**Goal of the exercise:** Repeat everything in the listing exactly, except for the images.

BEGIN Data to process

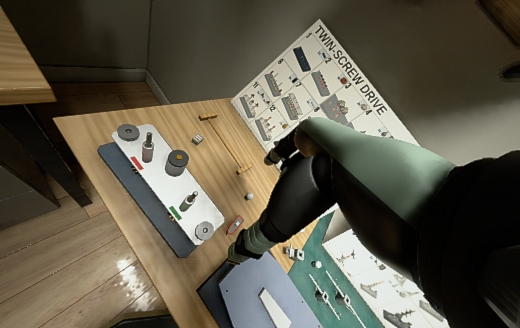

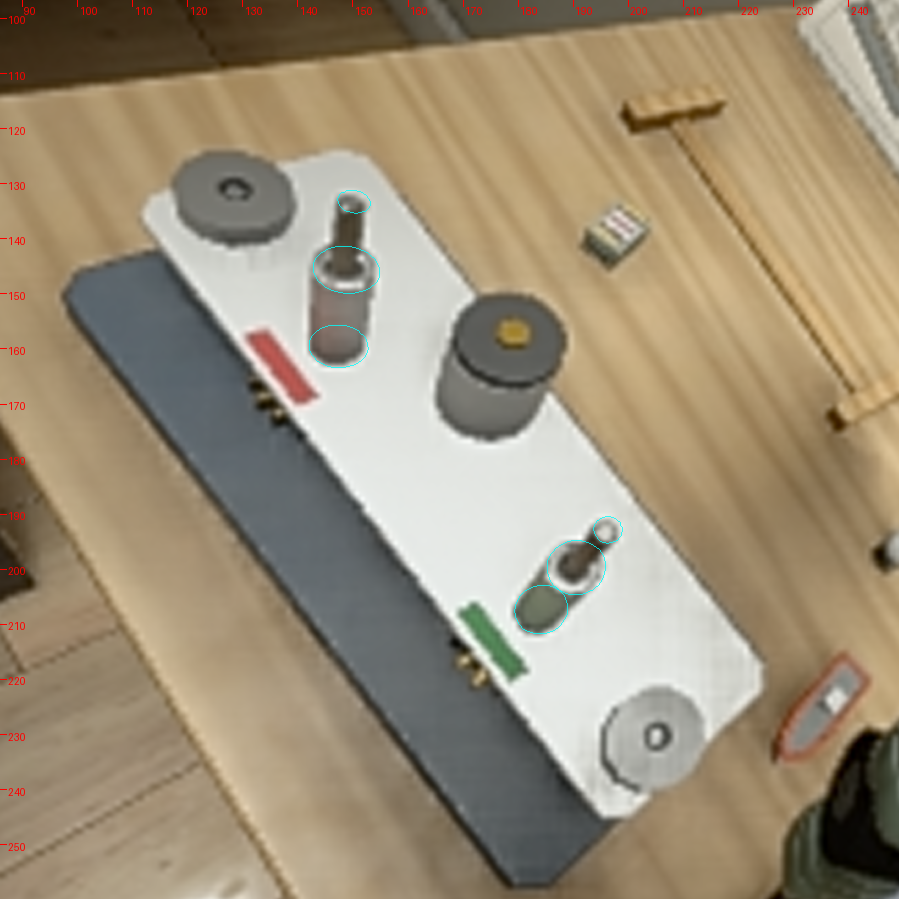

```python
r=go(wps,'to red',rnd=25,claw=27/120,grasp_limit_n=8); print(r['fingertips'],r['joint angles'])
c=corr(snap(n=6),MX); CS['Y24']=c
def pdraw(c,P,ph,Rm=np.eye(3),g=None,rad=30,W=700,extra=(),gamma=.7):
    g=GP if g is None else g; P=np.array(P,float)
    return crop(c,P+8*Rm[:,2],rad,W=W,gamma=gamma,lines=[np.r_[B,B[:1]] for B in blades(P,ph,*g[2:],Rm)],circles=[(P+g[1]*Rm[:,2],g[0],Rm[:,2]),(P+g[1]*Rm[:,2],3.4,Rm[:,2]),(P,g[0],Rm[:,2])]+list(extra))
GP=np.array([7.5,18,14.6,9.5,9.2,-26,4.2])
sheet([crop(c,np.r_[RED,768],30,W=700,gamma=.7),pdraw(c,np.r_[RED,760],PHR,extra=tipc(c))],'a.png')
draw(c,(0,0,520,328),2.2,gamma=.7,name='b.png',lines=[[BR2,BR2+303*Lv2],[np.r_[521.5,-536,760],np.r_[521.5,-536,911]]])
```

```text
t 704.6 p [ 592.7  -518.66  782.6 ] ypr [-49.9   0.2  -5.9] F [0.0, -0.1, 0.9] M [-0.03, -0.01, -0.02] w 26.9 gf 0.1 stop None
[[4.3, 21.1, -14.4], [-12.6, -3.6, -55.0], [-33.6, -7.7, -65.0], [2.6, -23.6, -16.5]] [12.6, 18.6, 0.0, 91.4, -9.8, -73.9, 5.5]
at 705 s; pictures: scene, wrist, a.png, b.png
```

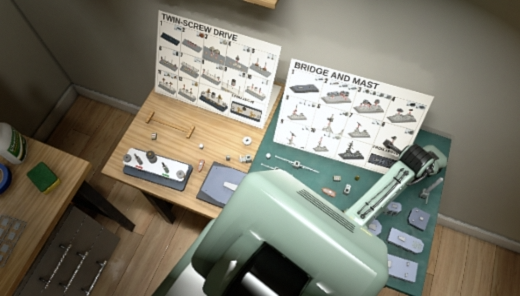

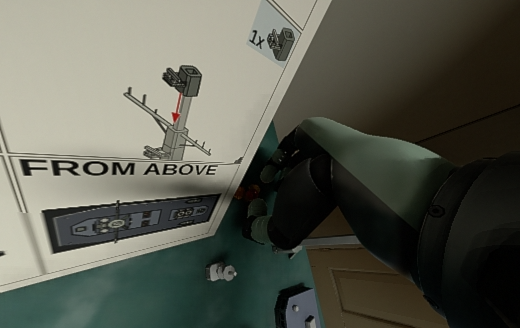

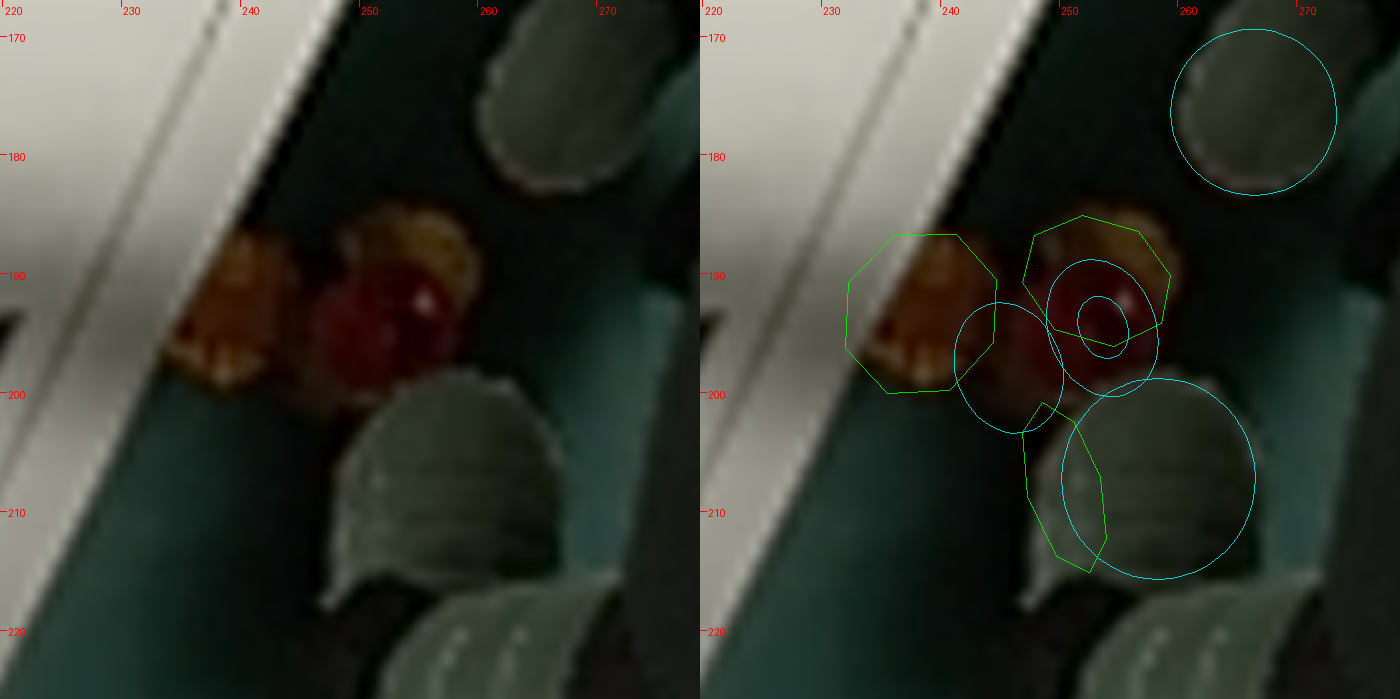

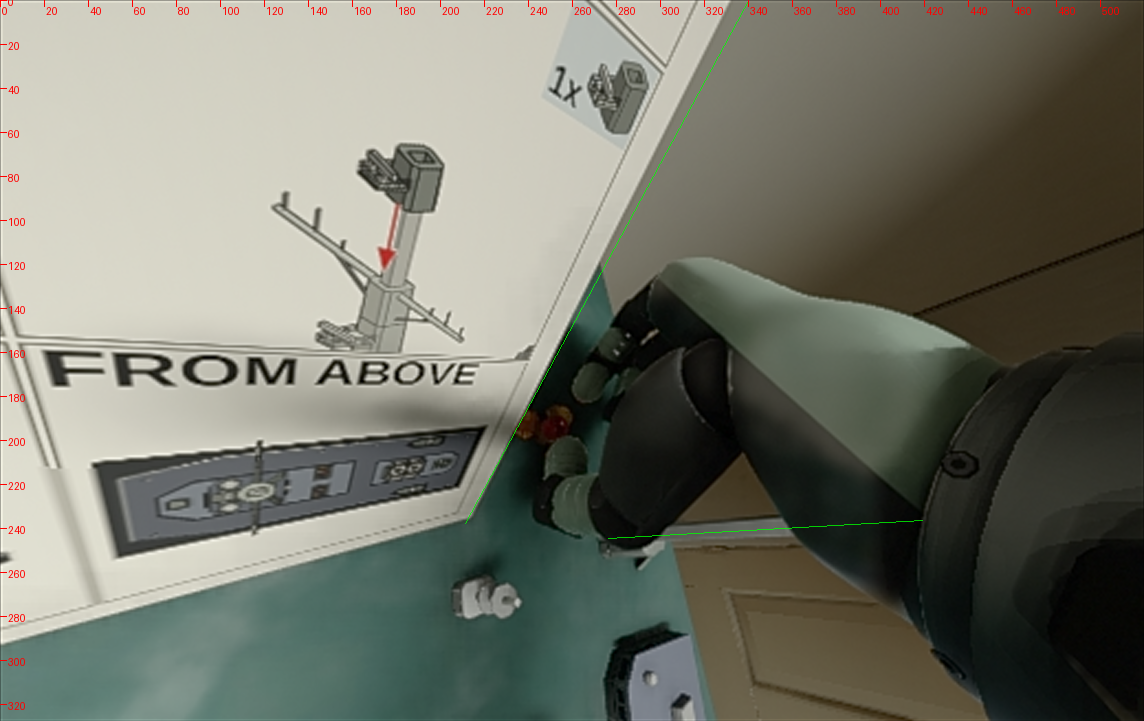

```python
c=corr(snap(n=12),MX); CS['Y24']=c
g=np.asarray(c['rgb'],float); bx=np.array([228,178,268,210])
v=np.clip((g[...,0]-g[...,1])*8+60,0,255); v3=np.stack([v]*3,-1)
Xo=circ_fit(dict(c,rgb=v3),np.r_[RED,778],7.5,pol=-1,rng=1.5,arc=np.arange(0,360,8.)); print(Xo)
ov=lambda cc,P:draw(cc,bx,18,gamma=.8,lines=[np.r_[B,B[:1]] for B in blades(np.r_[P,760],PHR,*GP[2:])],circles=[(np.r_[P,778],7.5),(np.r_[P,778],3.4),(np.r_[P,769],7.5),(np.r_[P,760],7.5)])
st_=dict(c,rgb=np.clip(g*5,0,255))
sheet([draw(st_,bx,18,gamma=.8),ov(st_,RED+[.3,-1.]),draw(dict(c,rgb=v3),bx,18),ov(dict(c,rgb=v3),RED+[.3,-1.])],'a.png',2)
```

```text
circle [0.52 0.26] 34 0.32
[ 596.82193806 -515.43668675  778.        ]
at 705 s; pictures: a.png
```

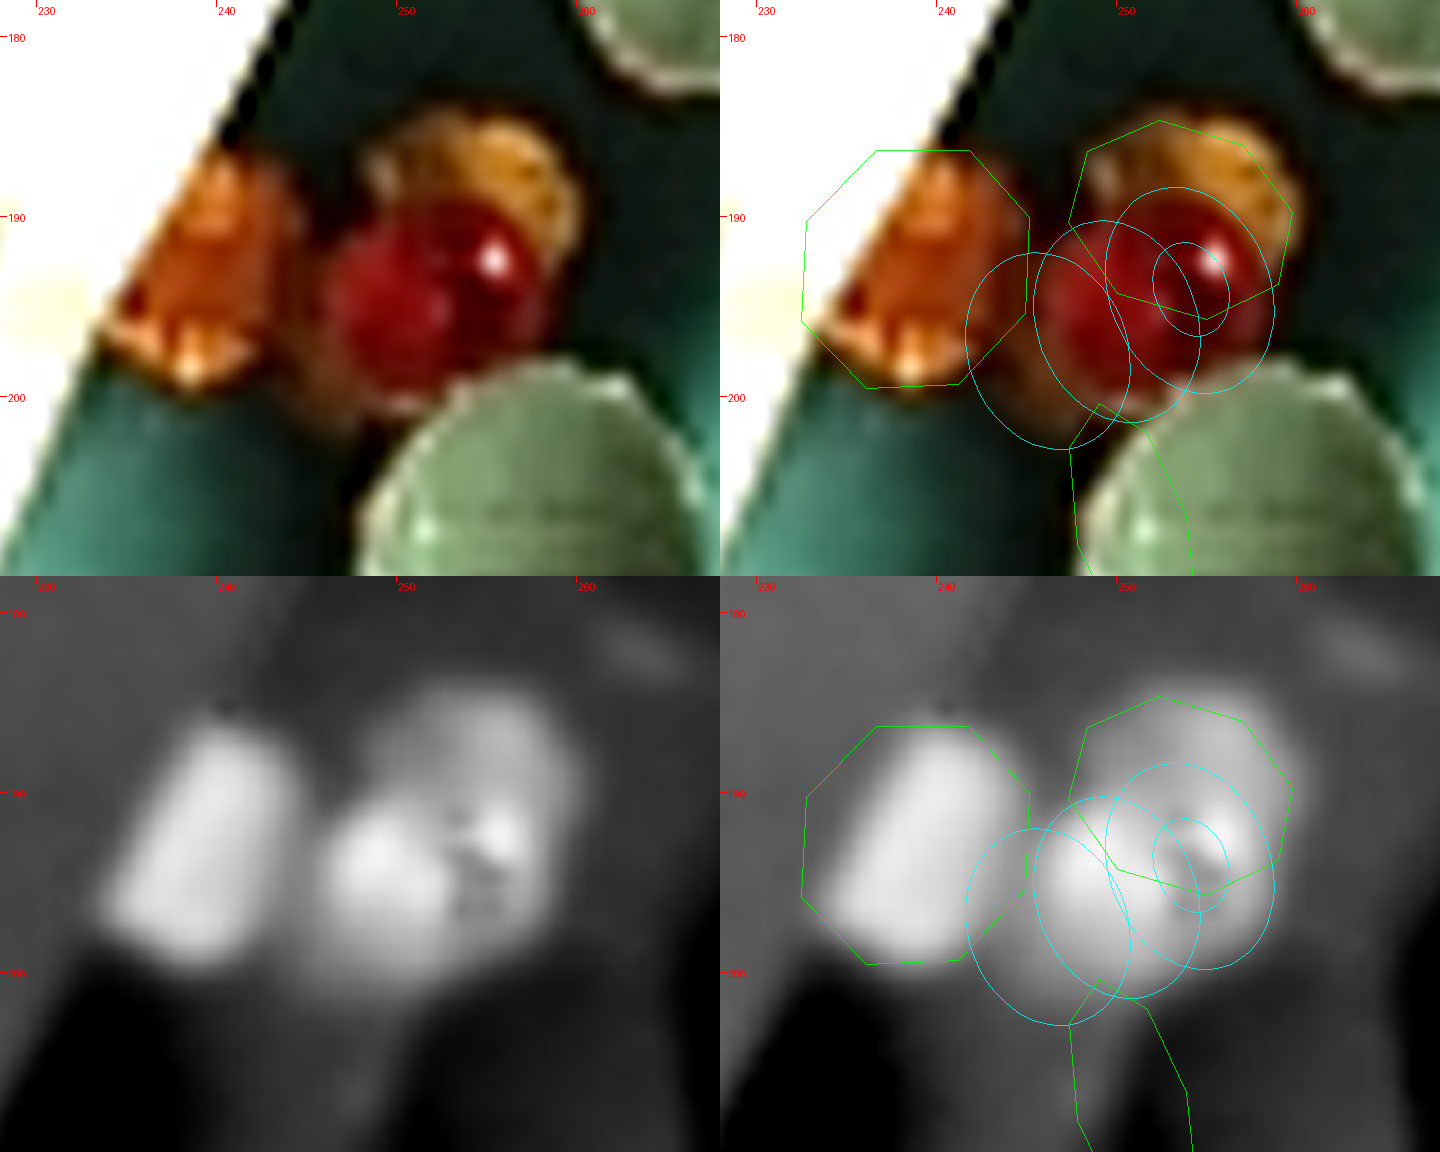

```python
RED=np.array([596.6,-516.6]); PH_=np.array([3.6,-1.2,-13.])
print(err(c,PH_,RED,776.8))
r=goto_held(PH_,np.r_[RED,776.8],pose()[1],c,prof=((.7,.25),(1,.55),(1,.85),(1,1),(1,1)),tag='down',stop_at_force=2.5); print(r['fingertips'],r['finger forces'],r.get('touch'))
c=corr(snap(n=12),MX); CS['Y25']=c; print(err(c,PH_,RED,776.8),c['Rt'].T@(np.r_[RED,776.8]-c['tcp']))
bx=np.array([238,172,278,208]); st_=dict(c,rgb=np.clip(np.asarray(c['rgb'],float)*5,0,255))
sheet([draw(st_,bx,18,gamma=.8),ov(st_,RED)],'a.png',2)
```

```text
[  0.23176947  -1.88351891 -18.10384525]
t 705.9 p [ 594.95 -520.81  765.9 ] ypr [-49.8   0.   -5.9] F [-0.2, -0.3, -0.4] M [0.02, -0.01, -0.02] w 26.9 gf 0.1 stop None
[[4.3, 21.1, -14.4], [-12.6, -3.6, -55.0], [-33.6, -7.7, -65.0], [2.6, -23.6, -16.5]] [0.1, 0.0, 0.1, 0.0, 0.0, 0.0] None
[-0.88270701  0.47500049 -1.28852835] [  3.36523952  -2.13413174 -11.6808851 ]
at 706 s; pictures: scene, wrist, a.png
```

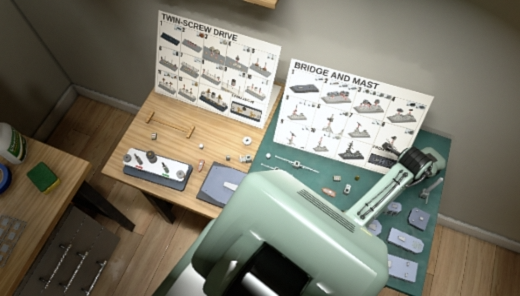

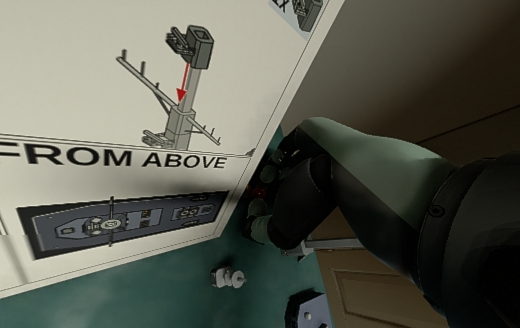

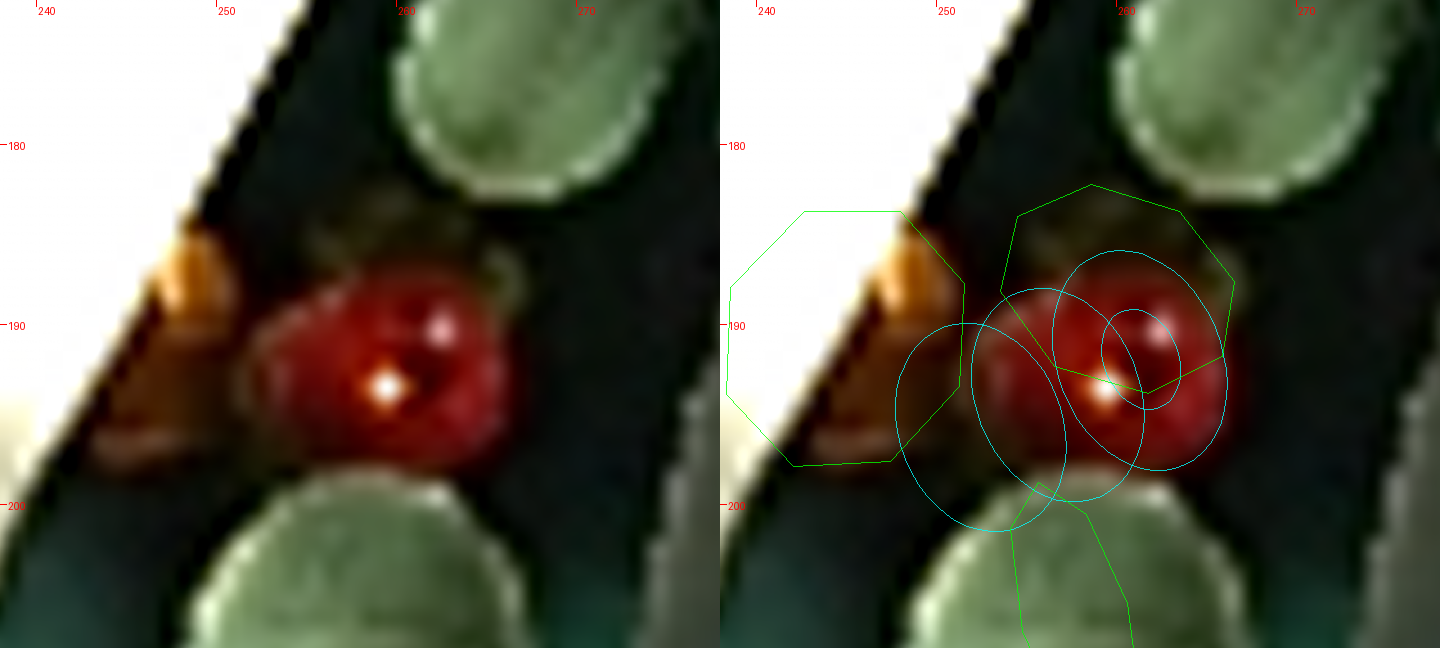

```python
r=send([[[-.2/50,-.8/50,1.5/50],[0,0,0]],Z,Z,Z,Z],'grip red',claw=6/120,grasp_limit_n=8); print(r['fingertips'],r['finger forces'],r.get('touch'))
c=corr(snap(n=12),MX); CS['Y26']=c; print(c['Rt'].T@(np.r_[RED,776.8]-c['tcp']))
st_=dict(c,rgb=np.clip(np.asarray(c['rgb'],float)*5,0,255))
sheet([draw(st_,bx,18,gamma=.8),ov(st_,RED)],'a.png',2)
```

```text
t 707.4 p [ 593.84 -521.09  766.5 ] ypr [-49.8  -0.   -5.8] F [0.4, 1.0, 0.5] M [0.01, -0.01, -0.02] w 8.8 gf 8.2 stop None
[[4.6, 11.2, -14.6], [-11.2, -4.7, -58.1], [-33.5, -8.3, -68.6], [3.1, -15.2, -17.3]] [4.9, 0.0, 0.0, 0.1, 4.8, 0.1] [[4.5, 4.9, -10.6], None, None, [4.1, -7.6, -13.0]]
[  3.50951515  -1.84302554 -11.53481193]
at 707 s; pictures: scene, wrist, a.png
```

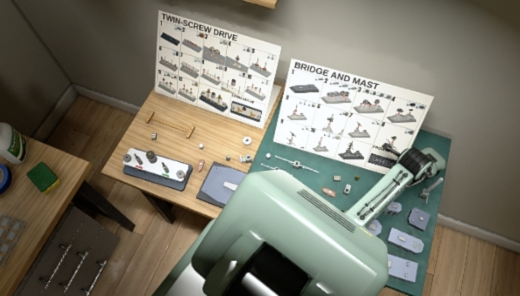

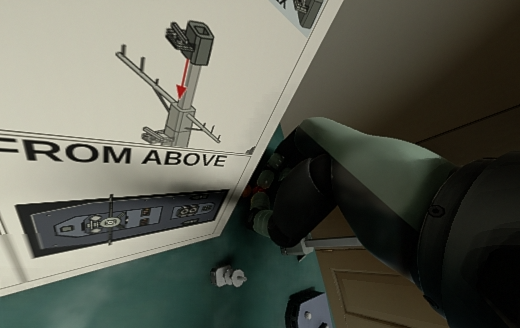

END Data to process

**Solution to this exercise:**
```python
r=go(wps,'to red',rnd=25,claw=27/120,grasp_limit_n=8); print(r['fingertips'],r['joint angles'])
c=corr(snap(n=6),MX); CS['Y24']=c
def pdraw(c,P,ph,Rm=np.eye(3),g=None,rad=30,W=700,extra=(),gamma=.7):
    g=GP if g is None else g; P=np.array(P,float)
    return crop(c,P+8*Rm[:,2],rad,W=W,gamma=gamma,lines=[np.r_[B,B[:1]] for B in blades(P,ph,*g[2:],Rm)],circles=[(P+g[1]*Rm[:,2],g[0],Rm[:,2]),(P+g[1]*Rm[:,2],3.4,Rm[:,2]),(P,g[0],Rm[:,2])]+list(extra))
GP=np.array([7.5,18,14.6,9.5,9.2,-26,4.2])
sheet([crop(c,np.r_[RED,768],30,W=700,gamma=.7),pdraw(c,np.r_[RED,760],PHR,extra=tipc(c))],'a.png')
draw(c,(0,0,520,328),2.2,gamma=.7,name='b.png',lines=[[BR2,BR2+303*Lv2],[np.r_[521.5,-536,760],np.r_[521.5,-536,911]]])
```

```text
t 704.6 p [ 592.7  -518.66  782.6 ] ypr [-49.9   0.2  -5.9] F [0.0, -0.1, 0.9] M [-0.03, -0.01, -0.02] w 26.9 gf 0.1 stop None
[[4.3, 21.1, -14.4], [-12.6, -3.6, -55.0], [-33.6, -7.7, -65.0], [2.6, -23.6, -16.5]] [12.6, 18.6, 0.0, 91.4, -9.8, -73.9, 5.5]
at 705 s; pictures: scene, wrist, a.png, b.png
```





```python
c=corr(snap(n=12),MX); CS['Y24']=c
g=np.asarray(c['rgb'],float); bx=np.array([228,178,268,210])
v=np.clip((g[...,0]-g[...,1])*8+60,0,255); v3=np.stack([v]*3,-1)
Xo=circ_fit(dict(c,rgb=v3),np.r_[RED,778],7.5,pol=-1,rng=1.5,arc=np.arange(0,360,8.)); print(Xo)
ov=lambda cc,P:draw(cc,bx,18,gamma=.8,lines=[np.r_[B,B[:1]] for B in blades(np.r_[P,760],PHR,*GP[2:])],circles=[(np.r_[P,778],7.5),(np.r_[P,778],3.4),(np.r_[P,769],7.5),(np.r_[P,760],7.5)])
st_=dict(c,rgb=np.clip(g*5,0,255))
sheet([draw(st_,bx,18,gamma=.8),ov(st_,RED+[.3,-1.]),draw(dict(c,rgb=v3),bx,18),ov(dict(c,rgb=v3),RED+[.3,-1.])],'a.png',2)
```

```text
circle [0.52 0.26] 34 0.32
[ 596.82193806 -515.43668675  778.        ]
at 705 s; pictures: a.png
```


```python
RED=np.array([596.6,-516.6]); PH_=np.array([3.6,-1.2,-13.])
print(err(c,PH_,RED,776.8))
r=goto_held(PH_,np.r_[RED,776.8],pose()[1],c,prof=((.7,.25),(1,.55),(1,.85),(1,1),(1,1)),tag='down',stop_at_force=2.5); print(r['fingertips'],r['finger forces'],r.get('touch'))
c=corr(snap(n=12),MX); CS['Y25']=c; print(err(c,PH_,RED,776.8),c['Rt'].T@(np.r_[RED,776.8]-c['tcp']))
bx=np.array([238,172,278,208]); st_=dict(c,rgb=np.clip(np.asarray(c['rgb'],float)*5,0,255))
sheet([draw(st_,bx,18,gamma=.8),ov(st_,RED)],'a.png',2)
```

```text
[  0.23176947  -1.88351891 -18.10384525]
t 705.9 p [ 594.95 -520.81  765.9 ] ypr [-49.8   0.   -5.9] F [-0.2, -0.3, -0.4] M [0.02, -0.01, -0.02] w 26.9 gf 0.1 stop None
[[4.3, 21.1, -14.4], [-12.6, -3.6, -55.0], [-33.6, -7.7, -65.0], [2.6, -23.6, -16.5]] [0.1, 0.0, 0.1, 0.0, 0.0, 0.0] None
[-0.88270701  0.47500049 -1.28852835] [  3.36523952  -2.13413174 -11.6808851 ]
at 706 s; pictures: scene, wrist, a.png
```




```python
r=send([[[-.2/50,-.8/50,1.5/50],[0,0,0]],Z,Z,Z,Z],'grip red',claw=6/120,grasp_limit_n=8); print(r['fingertips'],r['finger forces'],r.get('touch'))
c=corr(snap(n=12),MX); CS['Y26']=c; print(c['Rt'].T@(np.r_[RED,776.8]-c['tcp']))
st_=dict(c,rgb=np.clip(np.asarray(c['rgb'],float)*5,0,255))
sheet([draw(st_,bx,18,gamma=.8),ov(st_,RED)],'a.png',2)
```

```text
t 707.4 p [ 593.84 -521.09  766.5 ] ypr [-49.8  -0.   -5.8] F [0.4, 1.0, 0.5] M [0.01, -0.01, -0.02] w 8.8 gf 8.2 stop None
[[4.6, 11.2, -14.6], [-11.2, -4.7, -58.1], [-33.5, -8.3, -68.6], [3.1, -15.2, -17.3]] [4.9, 0.0, 0.0, 0.1, 4.8, 0.1] [[4.5, 4.9, -10.6], None, None, [4.1, -7.6, -13.0]]
[  3.50951515  -1.84302554 -11.53481193]
at 707 s; pictures: scene, wrist, a.png
```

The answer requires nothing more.